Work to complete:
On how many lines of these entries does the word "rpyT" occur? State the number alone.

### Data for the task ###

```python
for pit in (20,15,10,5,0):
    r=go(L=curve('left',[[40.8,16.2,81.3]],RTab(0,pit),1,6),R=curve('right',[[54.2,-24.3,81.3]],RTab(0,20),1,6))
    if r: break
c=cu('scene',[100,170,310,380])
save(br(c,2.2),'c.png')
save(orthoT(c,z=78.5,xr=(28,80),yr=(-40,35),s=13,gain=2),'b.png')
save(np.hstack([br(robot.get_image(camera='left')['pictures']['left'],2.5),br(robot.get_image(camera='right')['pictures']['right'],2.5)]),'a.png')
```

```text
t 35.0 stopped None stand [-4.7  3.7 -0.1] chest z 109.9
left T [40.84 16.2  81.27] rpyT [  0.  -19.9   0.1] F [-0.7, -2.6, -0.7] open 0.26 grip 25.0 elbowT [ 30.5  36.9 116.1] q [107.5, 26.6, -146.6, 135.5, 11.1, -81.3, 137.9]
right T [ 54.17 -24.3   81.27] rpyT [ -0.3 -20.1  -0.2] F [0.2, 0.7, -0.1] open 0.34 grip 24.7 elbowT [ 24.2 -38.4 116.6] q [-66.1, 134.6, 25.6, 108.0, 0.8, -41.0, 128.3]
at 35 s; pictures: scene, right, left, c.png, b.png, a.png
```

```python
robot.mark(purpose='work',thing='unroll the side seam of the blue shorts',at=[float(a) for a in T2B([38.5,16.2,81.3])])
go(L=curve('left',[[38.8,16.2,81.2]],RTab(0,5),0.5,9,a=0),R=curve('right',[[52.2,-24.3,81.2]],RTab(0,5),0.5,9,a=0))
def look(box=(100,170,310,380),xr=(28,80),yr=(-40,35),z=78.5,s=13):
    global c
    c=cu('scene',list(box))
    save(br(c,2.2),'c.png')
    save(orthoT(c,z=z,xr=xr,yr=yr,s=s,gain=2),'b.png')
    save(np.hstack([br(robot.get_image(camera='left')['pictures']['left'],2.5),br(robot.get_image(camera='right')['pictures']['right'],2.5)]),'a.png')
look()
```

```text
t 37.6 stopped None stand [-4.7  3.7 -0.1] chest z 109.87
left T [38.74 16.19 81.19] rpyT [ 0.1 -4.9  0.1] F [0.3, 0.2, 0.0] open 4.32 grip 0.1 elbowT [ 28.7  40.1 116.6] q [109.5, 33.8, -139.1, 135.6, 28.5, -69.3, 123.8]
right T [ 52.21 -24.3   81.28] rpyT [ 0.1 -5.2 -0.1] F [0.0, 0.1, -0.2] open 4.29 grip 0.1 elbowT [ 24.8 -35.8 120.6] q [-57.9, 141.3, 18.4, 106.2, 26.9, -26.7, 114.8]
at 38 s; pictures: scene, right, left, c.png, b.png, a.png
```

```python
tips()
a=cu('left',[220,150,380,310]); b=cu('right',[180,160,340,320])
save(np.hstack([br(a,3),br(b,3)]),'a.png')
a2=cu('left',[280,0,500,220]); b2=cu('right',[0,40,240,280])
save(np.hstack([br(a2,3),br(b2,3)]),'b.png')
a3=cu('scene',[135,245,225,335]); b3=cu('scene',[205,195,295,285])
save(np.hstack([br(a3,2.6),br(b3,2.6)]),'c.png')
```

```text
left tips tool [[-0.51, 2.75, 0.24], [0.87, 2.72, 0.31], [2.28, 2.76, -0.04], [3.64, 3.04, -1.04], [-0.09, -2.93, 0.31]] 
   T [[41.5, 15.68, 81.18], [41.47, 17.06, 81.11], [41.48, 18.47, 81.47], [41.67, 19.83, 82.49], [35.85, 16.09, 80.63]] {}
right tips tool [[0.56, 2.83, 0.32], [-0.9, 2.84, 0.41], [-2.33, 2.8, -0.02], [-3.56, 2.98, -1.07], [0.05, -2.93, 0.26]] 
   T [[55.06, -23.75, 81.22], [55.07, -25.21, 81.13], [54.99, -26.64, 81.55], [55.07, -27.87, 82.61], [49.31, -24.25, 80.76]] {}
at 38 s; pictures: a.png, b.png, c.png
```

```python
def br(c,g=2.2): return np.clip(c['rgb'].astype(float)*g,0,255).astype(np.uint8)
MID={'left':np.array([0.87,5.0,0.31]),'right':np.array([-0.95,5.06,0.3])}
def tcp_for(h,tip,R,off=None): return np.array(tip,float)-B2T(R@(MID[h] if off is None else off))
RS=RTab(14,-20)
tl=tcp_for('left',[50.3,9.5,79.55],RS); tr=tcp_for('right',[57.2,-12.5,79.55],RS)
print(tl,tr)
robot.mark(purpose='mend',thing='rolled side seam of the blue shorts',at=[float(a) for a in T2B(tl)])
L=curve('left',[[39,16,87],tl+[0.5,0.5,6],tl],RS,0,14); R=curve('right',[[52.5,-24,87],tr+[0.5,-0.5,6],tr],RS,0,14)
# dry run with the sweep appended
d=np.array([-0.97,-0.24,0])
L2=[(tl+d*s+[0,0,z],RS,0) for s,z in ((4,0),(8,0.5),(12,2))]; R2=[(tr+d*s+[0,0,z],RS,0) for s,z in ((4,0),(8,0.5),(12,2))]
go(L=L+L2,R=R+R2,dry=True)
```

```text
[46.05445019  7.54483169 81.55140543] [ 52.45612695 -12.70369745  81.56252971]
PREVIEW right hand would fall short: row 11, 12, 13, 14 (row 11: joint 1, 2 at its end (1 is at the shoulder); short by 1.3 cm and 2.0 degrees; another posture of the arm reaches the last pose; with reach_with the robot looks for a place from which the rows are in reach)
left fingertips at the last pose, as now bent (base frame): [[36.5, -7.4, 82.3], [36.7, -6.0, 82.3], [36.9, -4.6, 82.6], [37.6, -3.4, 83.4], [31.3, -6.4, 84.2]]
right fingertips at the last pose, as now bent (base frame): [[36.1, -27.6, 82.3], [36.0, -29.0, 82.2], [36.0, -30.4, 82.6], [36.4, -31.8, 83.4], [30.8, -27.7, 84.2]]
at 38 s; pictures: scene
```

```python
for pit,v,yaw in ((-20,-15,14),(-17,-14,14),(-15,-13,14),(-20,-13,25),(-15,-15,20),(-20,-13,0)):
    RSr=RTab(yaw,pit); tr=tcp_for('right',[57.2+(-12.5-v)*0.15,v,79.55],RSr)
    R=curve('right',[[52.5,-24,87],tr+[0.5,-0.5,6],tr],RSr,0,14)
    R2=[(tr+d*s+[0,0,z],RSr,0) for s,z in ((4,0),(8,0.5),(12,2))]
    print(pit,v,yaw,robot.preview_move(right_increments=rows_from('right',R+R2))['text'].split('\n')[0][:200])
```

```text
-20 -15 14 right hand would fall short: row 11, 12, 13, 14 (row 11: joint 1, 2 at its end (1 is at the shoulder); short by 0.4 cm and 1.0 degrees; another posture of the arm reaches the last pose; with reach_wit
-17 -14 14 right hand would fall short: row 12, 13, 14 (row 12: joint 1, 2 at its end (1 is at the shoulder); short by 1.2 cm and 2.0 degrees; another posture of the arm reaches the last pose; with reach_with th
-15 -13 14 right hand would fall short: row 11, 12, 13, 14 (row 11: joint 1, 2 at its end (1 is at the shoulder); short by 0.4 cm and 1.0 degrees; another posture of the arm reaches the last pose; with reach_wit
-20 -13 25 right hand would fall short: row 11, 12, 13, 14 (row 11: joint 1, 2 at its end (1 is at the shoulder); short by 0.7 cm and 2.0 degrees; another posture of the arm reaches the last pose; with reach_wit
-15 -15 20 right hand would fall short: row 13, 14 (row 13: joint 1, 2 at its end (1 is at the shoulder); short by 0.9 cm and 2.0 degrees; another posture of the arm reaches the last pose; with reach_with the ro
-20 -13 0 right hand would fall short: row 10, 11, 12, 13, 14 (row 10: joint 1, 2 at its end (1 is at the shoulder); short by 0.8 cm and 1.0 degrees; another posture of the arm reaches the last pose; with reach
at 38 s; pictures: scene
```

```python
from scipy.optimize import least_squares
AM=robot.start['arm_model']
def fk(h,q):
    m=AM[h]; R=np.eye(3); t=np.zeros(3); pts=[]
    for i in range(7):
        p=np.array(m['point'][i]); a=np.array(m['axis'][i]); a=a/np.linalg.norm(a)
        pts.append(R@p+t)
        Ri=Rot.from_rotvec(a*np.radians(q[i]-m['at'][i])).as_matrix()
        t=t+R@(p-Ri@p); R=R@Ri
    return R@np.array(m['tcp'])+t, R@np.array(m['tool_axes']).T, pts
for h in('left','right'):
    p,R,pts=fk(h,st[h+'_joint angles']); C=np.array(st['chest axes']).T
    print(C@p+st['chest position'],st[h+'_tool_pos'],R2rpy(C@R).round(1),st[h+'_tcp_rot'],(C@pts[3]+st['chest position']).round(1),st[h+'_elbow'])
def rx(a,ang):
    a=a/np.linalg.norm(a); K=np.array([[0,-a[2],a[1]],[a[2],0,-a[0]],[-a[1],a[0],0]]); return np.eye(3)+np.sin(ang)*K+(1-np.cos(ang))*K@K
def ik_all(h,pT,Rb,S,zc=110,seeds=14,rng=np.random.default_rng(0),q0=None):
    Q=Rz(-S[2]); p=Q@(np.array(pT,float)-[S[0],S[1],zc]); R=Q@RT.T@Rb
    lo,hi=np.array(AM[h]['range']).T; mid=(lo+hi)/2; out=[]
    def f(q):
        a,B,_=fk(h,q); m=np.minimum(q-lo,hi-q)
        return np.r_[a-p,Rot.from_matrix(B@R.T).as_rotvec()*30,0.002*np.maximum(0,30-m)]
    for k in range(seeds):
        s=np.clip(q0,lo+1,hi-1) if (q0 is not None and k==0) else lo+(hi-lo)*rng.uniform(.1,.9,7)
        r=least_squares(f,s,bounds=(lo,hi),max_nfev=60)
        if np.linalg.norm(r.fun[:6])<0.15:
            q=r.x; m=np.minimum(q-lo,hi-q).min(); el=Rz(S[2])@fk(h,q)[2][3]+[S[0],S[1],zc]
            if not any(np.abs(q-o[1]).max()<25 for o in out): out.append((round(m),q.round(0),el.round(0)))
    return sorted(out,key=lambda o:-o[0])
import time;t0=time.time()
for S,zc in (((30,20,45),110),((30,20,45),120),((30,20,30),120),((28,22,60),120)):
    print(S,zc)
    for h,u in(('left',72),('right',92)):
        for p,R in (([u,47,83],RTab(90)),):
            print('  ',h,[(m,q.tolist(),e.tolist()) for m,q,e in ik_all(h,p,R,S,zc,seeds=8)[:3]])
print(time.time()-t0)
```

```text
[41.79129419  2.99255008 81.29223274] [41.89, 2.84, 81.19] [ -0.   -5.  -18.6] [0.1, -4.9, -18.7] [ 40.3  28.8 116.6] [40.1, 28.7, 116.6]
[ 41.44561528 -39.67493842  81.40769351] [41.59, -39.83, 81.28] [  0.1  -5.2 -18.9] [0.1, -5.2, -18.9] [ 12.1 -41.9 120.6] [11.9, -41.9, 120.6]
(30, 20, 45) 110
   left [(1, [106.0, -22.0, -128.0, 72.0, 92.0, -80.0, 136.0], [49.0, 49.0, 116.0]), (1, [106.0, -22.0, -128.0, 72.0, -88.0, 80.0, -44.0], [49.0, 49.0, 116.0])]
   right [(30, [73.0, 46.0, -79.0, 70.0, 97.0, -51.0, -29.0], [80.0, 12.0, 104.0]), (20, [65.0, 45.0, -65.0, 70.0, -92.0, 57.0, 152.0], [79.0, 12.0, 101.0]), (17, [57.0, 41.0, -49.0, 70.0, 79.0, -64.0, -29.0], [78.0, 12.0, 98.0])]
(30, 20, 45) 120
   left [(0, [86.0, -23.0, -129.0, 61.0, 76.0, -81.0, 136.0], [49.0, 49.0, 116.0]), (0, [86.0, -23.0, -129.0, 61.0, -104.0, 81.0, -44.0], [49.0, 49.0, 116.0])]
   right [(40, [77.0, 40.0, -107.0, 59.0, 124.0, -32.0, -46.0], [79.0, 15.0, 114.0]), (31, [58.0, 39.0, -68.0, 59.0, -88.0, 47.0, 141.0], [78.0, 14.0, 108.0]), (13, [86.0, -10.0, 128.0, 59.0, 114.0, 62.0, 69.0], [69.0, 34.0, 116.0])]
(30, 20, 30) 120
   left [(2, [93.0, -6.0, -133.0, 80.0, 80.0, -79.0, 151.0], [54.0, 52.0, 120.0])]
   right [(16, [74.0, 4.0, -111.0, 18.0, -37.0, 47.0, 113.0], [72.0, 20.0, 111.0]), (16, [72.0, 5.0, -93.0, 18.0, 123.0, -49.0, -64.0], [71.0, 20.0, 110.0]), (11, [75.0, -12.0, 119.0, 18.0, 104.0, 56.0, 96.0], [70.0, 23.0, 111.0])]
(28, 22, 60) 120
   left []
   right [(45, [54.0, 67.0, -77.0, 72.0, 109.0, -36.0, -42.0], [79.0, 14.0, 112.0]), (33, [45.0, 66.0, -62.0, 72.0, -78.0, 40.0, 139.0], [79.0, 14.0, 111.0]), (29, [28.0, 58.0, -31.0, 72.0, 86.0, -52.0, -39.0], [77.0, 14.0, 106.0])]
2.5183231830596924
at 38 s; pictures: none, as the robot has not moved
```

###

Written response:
4